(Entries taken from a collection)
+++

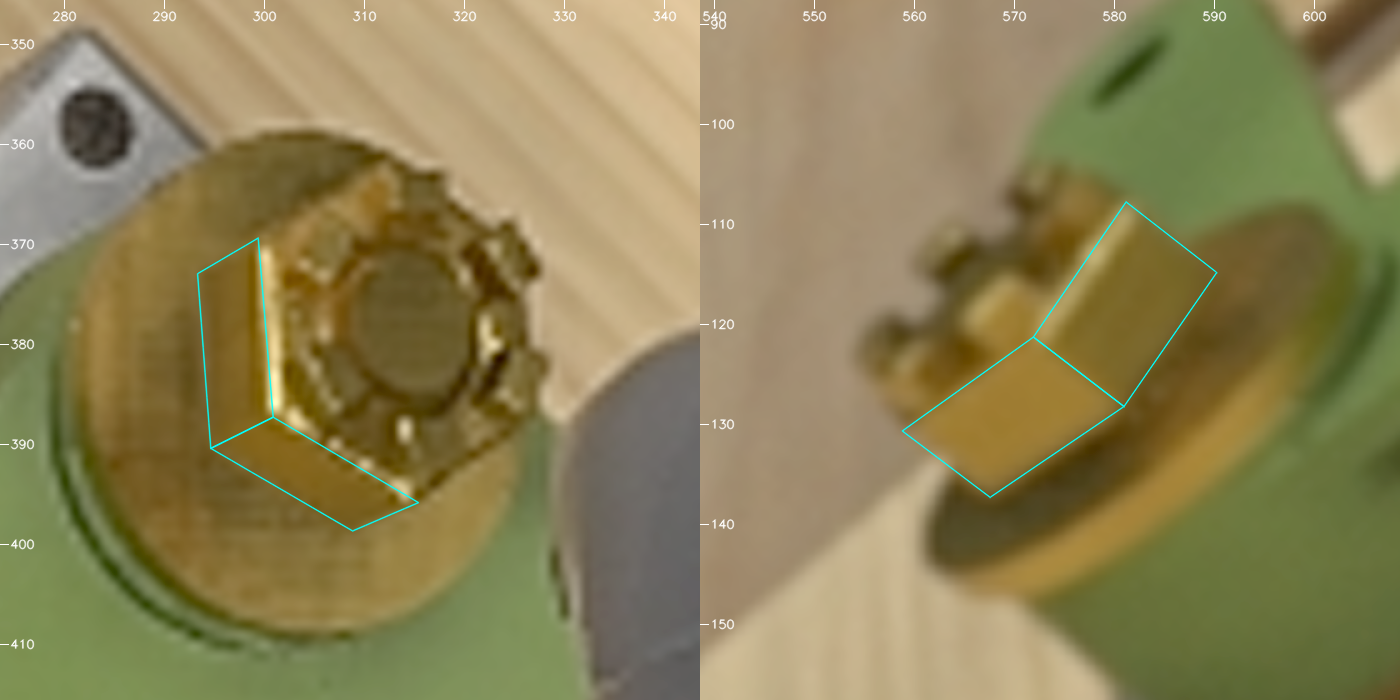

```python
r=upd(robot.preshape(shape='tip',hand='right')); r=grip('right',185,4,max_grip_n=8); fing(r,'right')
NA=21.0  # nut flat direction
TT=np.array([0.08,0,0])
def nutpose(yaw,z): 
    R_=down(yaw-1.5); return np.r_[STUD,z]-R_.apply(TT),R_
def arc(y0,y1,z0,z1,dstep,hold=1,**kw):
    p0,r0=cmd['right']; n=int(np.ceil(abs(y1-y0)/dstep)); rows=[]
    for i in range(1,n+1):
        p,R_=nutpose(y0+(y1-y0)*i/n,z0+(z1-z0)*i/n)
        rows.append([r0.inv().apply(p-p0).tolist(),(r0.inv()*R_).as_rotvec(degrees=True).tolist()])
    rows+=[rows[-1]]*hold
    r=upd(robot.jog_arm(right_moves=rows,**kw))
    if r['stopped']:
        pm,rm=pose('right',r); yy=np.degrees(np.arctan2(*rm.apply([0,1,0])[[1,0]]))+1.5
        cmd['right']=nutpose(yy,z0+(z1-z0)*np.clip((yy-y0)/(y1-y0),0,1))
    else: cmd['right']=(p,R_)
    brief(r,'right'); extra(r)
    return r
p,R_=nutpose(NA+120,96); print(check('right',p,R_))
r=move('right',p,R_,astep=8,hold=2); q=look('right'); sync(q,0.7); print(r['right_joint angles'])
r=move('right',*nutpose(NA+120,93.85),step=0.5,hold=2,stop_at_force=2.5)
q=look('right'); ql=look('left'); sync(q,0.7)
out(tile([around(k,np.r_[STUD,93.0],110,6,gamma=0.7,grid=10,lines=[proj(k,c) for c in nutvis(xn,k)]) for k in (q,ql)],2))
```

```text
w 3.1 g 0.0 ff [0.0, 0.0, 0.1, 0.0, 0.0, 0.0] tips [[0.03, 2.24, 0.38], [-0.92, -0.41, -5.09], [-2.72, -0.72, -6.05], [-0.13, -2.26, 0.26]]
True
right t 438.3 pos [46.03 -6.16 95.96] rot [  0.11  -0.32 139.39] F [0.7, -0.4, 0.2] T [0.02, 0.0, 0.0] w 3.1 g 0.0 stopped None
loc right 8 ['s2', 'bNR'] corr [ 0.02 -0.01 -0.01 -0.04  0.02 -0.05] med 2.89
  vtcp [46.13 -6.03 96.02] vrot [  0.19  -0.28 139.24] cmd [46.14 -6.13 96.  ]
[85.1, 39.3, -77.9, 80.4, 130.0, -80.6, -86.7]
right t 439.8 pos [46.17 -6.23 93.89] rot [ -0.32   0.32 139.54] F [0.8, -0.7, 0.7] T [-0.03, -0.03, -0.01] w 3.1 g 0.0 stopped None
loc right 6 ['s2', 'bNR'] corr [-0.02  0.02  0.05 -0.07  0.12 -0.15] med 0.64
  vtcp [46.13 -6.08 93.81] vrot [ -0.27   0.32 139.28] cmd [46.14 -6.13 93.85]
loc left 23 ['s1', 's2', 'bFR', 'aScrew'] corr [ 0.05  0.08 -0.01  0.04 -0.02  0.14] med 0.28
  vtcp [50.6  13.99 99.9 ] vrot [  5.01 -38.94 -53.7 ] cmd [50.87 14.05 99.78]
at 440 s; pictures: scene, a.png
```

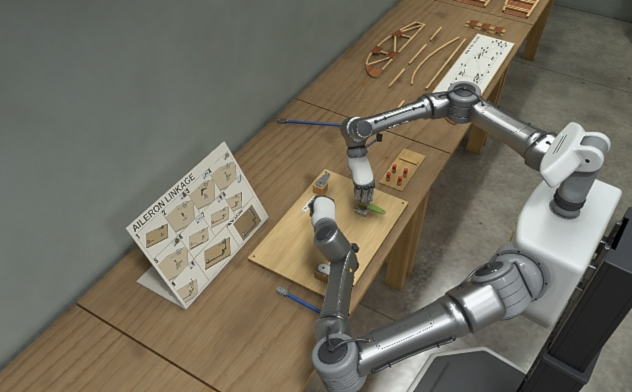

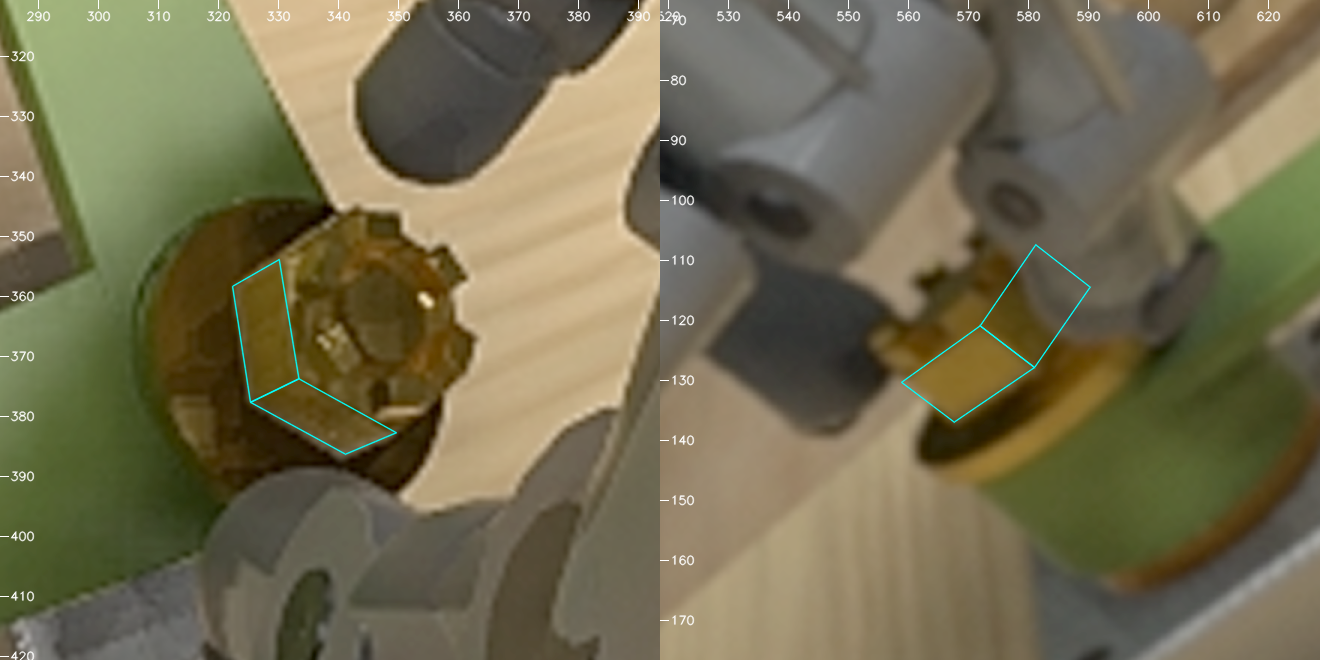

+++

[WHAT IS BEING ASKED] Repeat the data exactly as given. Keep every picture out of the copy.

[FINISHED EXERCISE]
```python
r=upd(robot.preshape(shape='tip',hand='right')); r=grip('right',185,4,max_grip_n=8); fing(r,'right')
NA=21.0  # nut flat direction
TT=np.array([0.08,0,0])
def nutpose(yaw,z): 
    R_=down(yaw-1.5); return np.r_[STUD,z]-R_.apply(TT),R_
def arc(y0,y1,z0,z1,dstep,hold=1,**kw):
    p0,r0=cmd['right']; n=int(np.ceil(abs(y1-y0)/dstep)); rows=[]
    for i in range(1,n+1):
        p,R_=nutpose(y0+(y1-y0)*i/n,z0+(z1-z0)*i/n)
        rows.append([r0.inv().apply(p-p0).tolist(),(r0.inv()*R_).as_rotvec(degrees=True).tolist()])
    rows+=[rows[-1]]*hold
    r=upd(robot.jog_arm(right_moves=rows,**kw))
    if r['stopped']:
        pm,rm=pose('right',r); yy=np.degrees(np.arctan2(*rm.apply([0,1,0])[[1,0]]))+1.5
        cmd['right']=nutpose(yy,z0+(z1-z0)*np.clip((yy-y0)/(y1-y0),0,1))
    else: cmd['right']=(p,R_)
    brief(r,'right'); extra(r)
    return r
p,R_=nutpose(NA+120,96); print(check('right',p,R_))
r=move('right',p,R_,astep=8,hold=2); q=look('right'); sync(q,0.7); print(r['right_joint angles'])
r=move('right',*nutpose(NA+120,93.85),step=0.5,hold=2,stop_at_force=2.5)
q=look('right'); ql=look('left'); sync(q,0.7)
out(tile([around(k,np.r_[STUD,93.0],110,6,gamma=0.7,grid=10,lines=[proj(k,c) for c in nutvis(xn,k)]) for k in (q,ql)],2))
```

```text
w 3.1 g 0.0 ff [0.0, 0.0, 0.1, 0.0, 0.0, 0.0] tips [[0.03, 2.24, 0.38], [-0.92, -0.41, -5.09], [-2.72, -0.72, -6.05], [-0.13, -2.26, 0.26]]
True
right t 438.3 pos [46.03 -6.16 95.96] rot [  0.11  -0.32 139.39] F [0.7, -0.4, 0.2] T [0.02, 0.0, 0.0] w 3.1 g 0.0 stopped None
loc right 8 ['s2', 'bNR'] corr [ 0.02 -0.01 -0.01 -0.04  0.02 -0.05] med 2.89
  vtcp [46.13 -6.03 96.02] vrot [  0.19  -0.28 139.24] cmd [46.14 -6.13 96.  ]
[85.1, 39.3, -77.9, 80.4, 130.0, -80.6, -86.7]
right t 439.8 pos [46.17 -6.23 93.89] rot [ -0.32   0.32 139.54] F [0.8, -0.7, 0.7] T [-0.03, -0.03, -0.01] w 3.1 g 0.0 stopped None
loc right 6 ['s2', 'bNR'] corr [-0.02  0.02  0.05 -0.07  0.12 -0.15] med 0.64
  vtcp [46.13 -6.08 93.81] vrot [ -0.27   0.32 139.28] cmd [46.14 -6.13 93.85]
loc left 23 ['s1', 's2', 'bFR', 'aScrew'] corr [ 0.05  0.08 -0.01  0.04 -0.02  0.14] med 0.28
  vtcp [50.6  13.99 99.9 ] vrot [  5.01 -38.94 -53.7 ] cmd [50.87 14.05 99.78]
at 440 s; pictures: scene, a.png
```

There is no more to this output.